Improving mysqldump speed on large database
30, January 2022

mysqldump is a tool to create dump of existing mysql/mariadb database(s). The generated dump usually contains SQL statements but also can be generated in csv, xml format. The dump is commonly used for backup purpose or to transfer db schema & contents to different server.

Recently I have started working on an old projects that has some bash scripts to maintain backups every night. By monitoring, I noticed that the website stays unresponsive for few minutes while the DB backup script runs. Being curious I decided to find the culprit. (spoilers: it was me years ago, who wrote the script, so obviously I am the villain)

First, I tried running the script and monitored CPU/memory usage. None of it looked too bad to cease the site performance. Maybe inside the script, there is certain command that is responsible for it? I started reading the script contents and found the suspect.

mysqldump --defaults-extra-file=/ --all-databases | gzip > backup.sql.gz

Note: --defaults-extra-file flag takes path to a file that contains mysql user credentials. This is because we do not want to pass our mysql password via command parameters, and you shouldn't too.

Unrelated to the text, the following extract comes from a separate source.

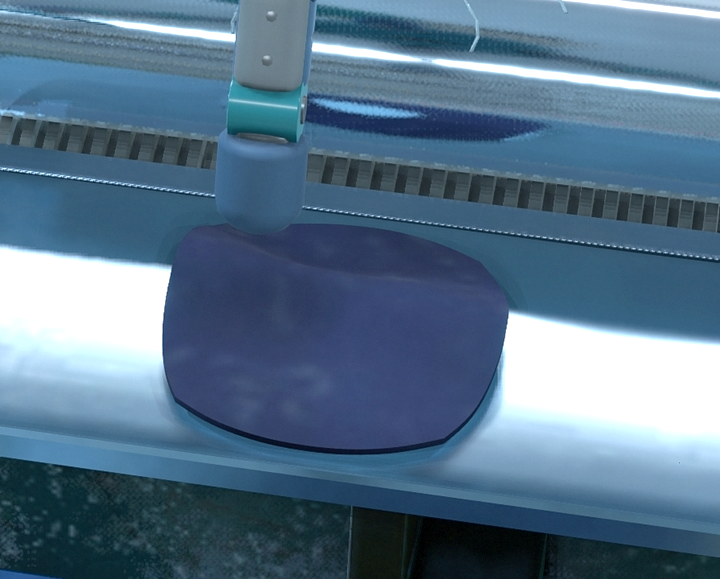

What does this line do? First, mysqldump connects to mysql server and generates dump of all databases. The dump response is piped to gzip. Gzip accepts any line of contents whenever mysqldump generates and compresses it. Then the compressed content is written to a file "backup.sql.gz".

Anyway, this is the line which making our site unresponsive. The whole dumping and gzip is taking around five minutes to complete. I found that our tables are being locked during that time. Aha, so that's why our site struggles because it needs to access DB but can't because of locked state.

So, what's the solution?

I started digging through mysql/mariaDB documentation for mysqldump and its' flags. This doc recommends to use both --single-transaction --quick flags when dumping large databases. Let's try that.

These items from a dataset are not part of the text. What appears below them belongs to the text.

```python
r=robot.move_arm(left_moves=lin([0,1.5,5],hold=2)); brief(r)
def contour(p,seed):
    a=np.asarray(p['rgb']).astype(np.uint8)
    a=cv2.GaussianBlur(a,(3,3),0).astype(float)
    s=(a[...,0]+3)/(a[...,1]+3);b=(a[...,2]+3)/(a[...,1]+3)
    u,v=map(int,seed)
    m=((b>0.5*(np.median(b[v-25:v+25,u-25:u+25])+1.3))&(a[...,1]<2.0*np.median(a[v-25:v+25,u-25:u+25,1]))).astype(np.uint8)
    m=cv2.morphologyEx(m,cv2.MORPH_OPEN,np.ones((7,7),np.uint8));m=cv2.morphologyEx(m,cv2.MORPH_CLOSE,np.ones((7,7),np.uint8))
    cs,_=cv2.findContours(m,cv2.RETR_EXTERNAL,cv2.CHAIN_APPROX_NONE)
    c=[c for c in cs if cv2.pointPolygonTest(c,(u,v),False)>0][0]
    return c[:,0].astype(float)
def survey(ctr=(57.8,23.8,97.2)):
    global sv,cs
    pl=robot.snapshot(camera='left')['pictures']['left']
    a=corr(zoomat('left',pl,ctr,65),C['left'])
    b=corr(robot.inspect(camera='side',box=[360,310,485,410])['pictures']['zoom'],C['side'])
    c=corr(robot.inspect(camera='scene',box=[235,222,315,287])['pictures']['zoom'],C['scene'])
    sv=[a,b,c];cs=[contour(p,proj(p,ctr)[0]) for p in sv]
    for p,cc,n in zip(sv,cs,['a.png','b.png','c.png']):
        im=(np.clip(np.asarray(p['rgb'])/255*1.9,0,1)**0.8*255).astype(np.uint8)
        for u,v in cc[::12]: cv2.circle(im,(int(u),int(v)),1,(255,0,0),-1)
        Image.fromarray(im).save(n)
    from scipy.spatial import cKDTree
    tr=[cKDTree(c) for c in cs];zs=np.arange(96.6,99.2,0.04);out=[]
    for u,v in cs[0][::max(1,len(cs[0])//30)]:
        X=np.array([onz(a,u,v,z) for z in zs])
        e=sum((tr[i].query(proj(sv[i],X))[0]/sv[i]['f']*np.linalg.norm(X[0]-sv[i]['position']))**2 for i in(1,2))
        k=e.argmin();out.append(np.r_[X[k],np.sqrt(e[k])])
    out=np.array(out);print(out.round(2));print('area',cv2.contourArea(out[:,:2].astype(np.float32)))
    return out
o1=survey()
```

First, let's see how much time does our current dump command takes:

time mysqldump --defaults-extra-file=/ --all-databases 

real    1m02.28s

Notice that I've added time before mysqldump. time is a command that measures execution time of any command and prints it. So as we can see, current mysqldump took around 1 minute to finish.

Now lets run with --single-transaction --quick

time mysqldump --defaults-extra-file=/ --all-databases --single-transaction --quick

real    1m00.10s

This time, mysqldump took 1 minute too. Not much improvement on speed. But I noticed that our site wasn't down this time. Why so? Let's talk about those two flags:

  • --single-transaction : This flag tells mysqldump to simply run whole dump operation in a transaction mode. The great benefit of this flag is, mysqldump doesn't lock tables anymore. That's why our site could still access database during dump script ran.
  • --quick : This flag tells mysqldump to fetch one row at a time from tables. Without it, mysqldump would first fetch all rows and store them in memory and then dump them. Since storing all rows in memory can increase memory usage by huge margin, streaming one rows at a time saves memory usage.

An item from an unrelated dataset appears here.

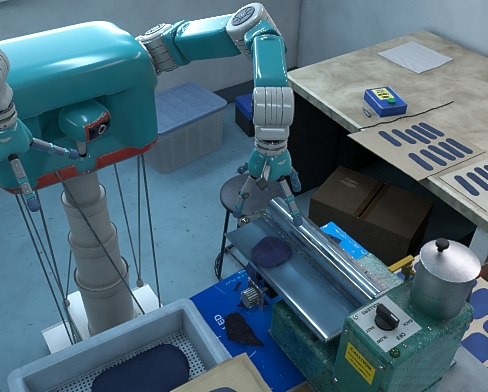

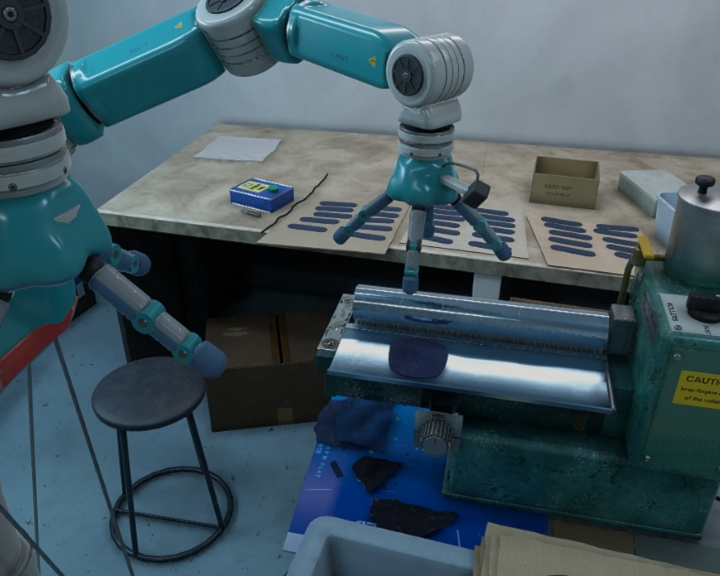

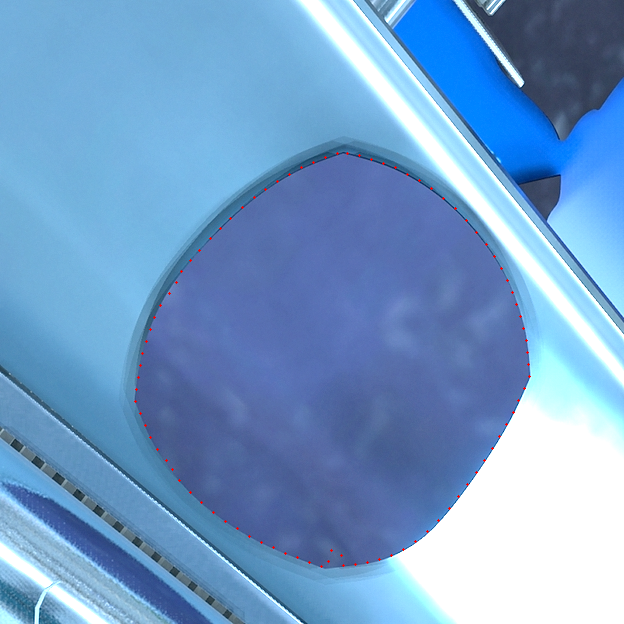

After adding those two flags, I ran the full script again. Dump was successful and our site was up too.. YAY.

But I found that mysqldump is still running for 5 minutes and that made me uncomfortable even though it doesn't seem to pose any threat.

time mysqldump --defaults-extra-file=/ --all-databases --single-transaction --quick | gzip > backup.sql.gz

real    5m39.84s

Why the whole command takes 5 minutes while mysqldump alone takes only 1 minute? Notice that we are piping mysqldump result into gzip and then writing to a backup.sql.gz file.

This StackOverflow answer, pointed the problem with piping to gzip. When we are piping mysqldump into gzip, what happens is, whenever mysqldump generates a single line of content, gzip accepts that and compresses that and then write to the file. The whole dumping and compressing runs in parallel.

Since our issue is related to mysqldump, I would like to finish that command as soon as possible, without waiting for complex process of gzip.

So, instead I told mysqldump to write to a plain .sql file and then ran gzip separately.

time mysqldump --defaults-extra-file=/ --all-databases --single-transaction --quick > backup.sql && gzip backup.sql

real    1m1.228s

This way, mysqldump took only 1 minute to generate .sql file and it exits. Then bash launches gzip to compress that .sql file. That && operator ensures that gzip runs only if mysqldump completes successfully. Gzip is still running for around 5 minutes but it doesn't create any lag for mysqldump anymore.

And that concludes todays debugging session to identify mysqldump performance issue and solution to that. I'll report back if I find anymore info on this issue. Cheers.